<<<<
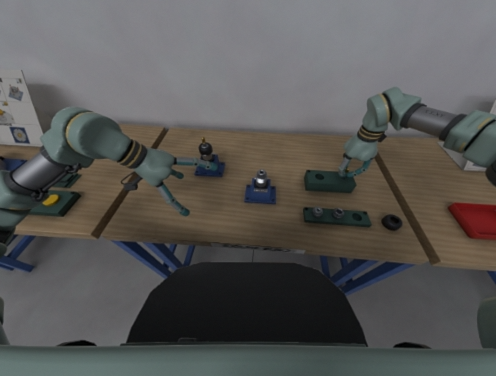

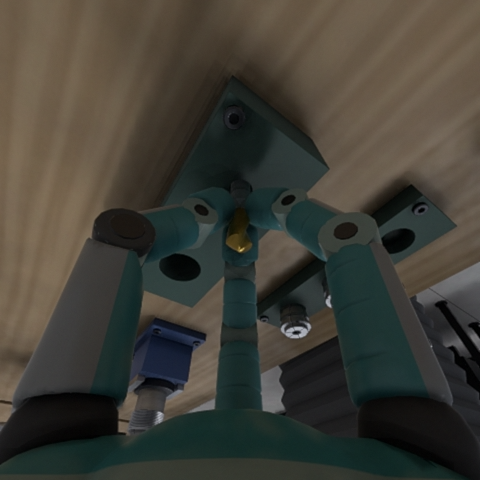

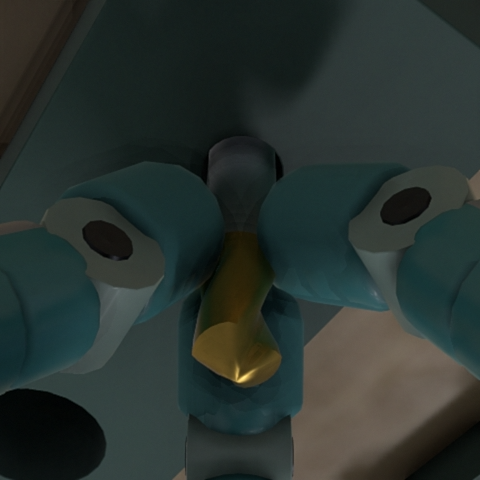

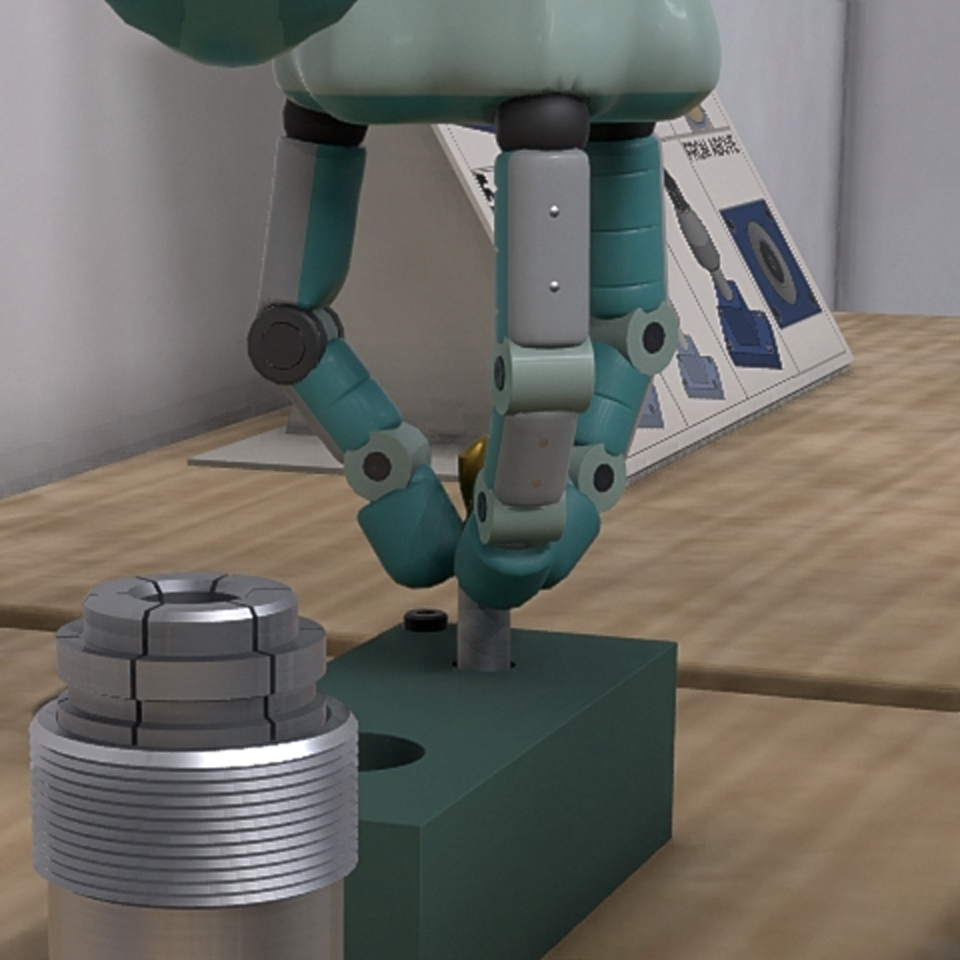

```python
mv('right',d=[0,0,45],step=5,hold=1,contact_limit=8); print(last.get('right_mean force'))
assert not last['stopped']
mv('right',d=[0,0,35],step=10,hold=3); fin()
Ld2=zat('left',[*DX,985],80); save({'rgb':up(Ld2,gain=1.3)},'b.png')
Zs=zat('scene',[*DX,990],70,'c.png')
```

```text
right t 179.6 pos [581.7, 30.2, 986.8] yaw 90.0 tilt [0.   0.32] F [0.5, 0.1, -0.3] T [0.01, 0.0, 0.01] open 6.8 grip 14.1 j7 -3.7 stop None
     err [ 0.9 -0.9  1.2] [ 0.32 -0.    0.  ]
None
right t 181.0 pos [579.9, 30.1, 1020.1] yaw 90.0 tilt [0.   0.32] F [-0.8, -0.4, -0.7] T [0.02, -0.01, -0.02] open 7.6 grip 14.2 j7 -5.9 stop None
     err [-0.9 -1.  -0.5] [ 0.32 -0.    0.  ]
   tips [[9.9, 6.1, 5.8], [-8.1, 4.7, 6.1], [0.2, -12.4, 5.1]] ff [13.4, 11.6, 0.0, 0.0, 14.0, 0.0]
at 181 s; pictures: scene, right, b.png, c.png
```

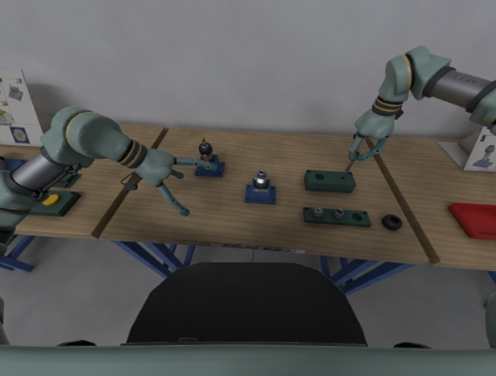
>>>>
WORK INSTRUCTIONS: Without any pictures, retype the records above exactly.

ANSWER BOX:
```python
mv('right',d=[0,0,45],step=5,hold=1,contact_limit=8); print(last.get('right_mean force'))
assert not last['stopped']
mv('right',d=[0,0,35],step=10,hold=3); fin()
Ld2=zat('left',[*DX,985],80); save({'rgb':up(Ld2,gain=1.3)},'b.png')
Zs=zat('scene',[*DX,990],70,'c.png')
```

```text
right t 179.6 pos [581.7, 30.2, 986.8] yaw 90.0 tilt [0.   0.32] F [0.5, 0.1, -0.3] T [0.01, 0.0, 0.01] open 6.8 grip 14.1 j7 -3.7 stop None
     err [ 0.9 -0.9  1.2] [ 0.32 -0.    0.  ]
None
right t 181.0 pos [579.9, 30.1, 1020.1] yaw 90.0 tilt [0.   0.32] F [-0.8, -0.4, -0.7] T [0.02, -0.01, -0.02] open 7.6 grip 14.2 j7 -5.9 stop None
     err [-0.9 -1.  -0.5] [ 0.32 -0.    0.  ]
   tips [[9.9, 6.1, 5.8], [-8.1, 4.7, 6.1], [0.2, -12.4, 5.1]] ff [13.4, 11.6, 0.0, 0.0, 14.0, 0.0]
at 181 s; pictures: scene, right, b.png, c.png
```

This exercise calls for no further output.